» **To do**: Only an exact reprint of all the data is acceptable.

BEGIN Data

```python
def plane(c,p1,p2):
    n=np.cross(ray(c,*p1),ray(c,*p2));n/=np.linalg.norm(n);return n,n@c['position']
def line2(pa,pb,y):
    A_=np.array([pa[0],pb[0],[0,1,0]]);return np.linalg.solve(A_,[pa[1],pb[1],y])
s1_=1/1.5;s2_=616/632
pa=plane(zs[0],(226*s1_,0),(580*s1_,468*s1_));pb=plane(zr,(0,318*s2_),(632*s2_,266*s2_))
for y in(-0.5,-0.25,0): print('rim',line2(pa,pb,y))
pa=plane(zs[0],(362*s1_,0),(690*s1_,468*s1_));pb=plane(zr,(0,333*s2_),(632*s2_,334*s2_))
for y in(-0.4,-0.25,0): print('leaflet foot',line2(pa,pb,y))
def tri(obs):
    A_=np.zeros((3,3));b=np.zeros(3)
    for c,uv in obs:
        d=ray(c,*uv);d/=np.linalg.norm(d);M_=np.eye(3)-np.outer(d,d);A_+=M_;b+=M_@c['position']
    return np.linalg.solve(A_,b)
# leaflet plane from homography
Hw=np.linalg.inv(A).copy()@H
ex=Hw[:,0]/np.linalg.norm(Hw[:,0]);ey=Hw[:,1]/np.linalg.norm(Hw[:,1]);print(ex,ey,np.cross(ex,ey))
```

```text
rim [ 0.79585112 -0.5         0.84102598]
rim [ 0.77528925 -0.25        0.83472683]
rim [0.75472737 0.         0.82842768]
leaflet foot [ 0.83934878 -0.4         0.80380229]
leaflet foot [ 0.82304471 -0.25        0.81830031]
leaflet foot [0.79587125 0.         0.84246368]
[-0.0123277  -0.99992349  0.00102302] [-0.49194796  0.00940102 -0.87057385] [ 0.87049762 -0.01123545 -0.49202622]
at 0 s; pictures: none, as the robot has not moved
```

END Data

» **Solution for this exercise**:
```python
def plane(c,p1,p2):
    n=np.cross(ray(c,*p1),ray(c,*p2));n/=np.linalg.norm(n);return n,n@c['position']
def line2(pa,pb,y):
    A_=np.array([pa[0],pb[0],[0,1,0]]);return np.linalg.solve(A_,[pa[1],pb[1],y])
s1_=1/1.5;s2_=616/632
pa=plane(zs[0],(226*s1_,0),(580*s1_,468*s1_));pb=plane(zr,(0,318*s2_),(632*s2_,266*s2_))
for y in(-0.5,-0.25,0): print('rim',line2(pa,pb,y))
pa=plane(zs[0],(362*s1_,0),(690*s1_,468*s1_));pb=plane(zr,(0,333*s2_),(632*s2_,334*s2_))
for y in(-0.4,-0.25,0): print('leaflet foot',line2(pa,pb,y))
def tri(obs):
    A_=np.zeros((3,3));b=np.zeros(3)
    for c,uv in obs:
        d=ray(c,*uv);d/=np.linalg.norm(d);M_=np.eye(3)-np.outer(d,d);A_+=M_;b+=M_@c['position']
    return np.linalg.solve(A_,b)
# leaflet plane from homography
Hw=np.linalg.inv(A).copy()@H
ex=Hw[:,0]/np.linalg.norm(Hw[:,0]);ey=Hw[:,1]/np.linalg.norm(Hw[:,1]);print(ex,ey,np.cross(ex,ey))
```

```text
rim [ 0.79585112 -0.5         0.84102598]
rim [ 0.77528925 -0.25        0.83472683]
rim [0.75472737 0.         0.82842768]
leaflet foot [ 0.83934878 -0.4         0.80380229]
leaflet foot [ 0.82304471 -0.25        0.81830031]
leaflet foot [0.79587125 0.         0.84246368]
[-0.0123277  -0.99992349  0.00102302] [-0.49194796  0.00940102 -0.87057385] [ 0.87049762 -0.01123545 -0.49202622]
at 0 s; pictures: none, as the robot has not moved
```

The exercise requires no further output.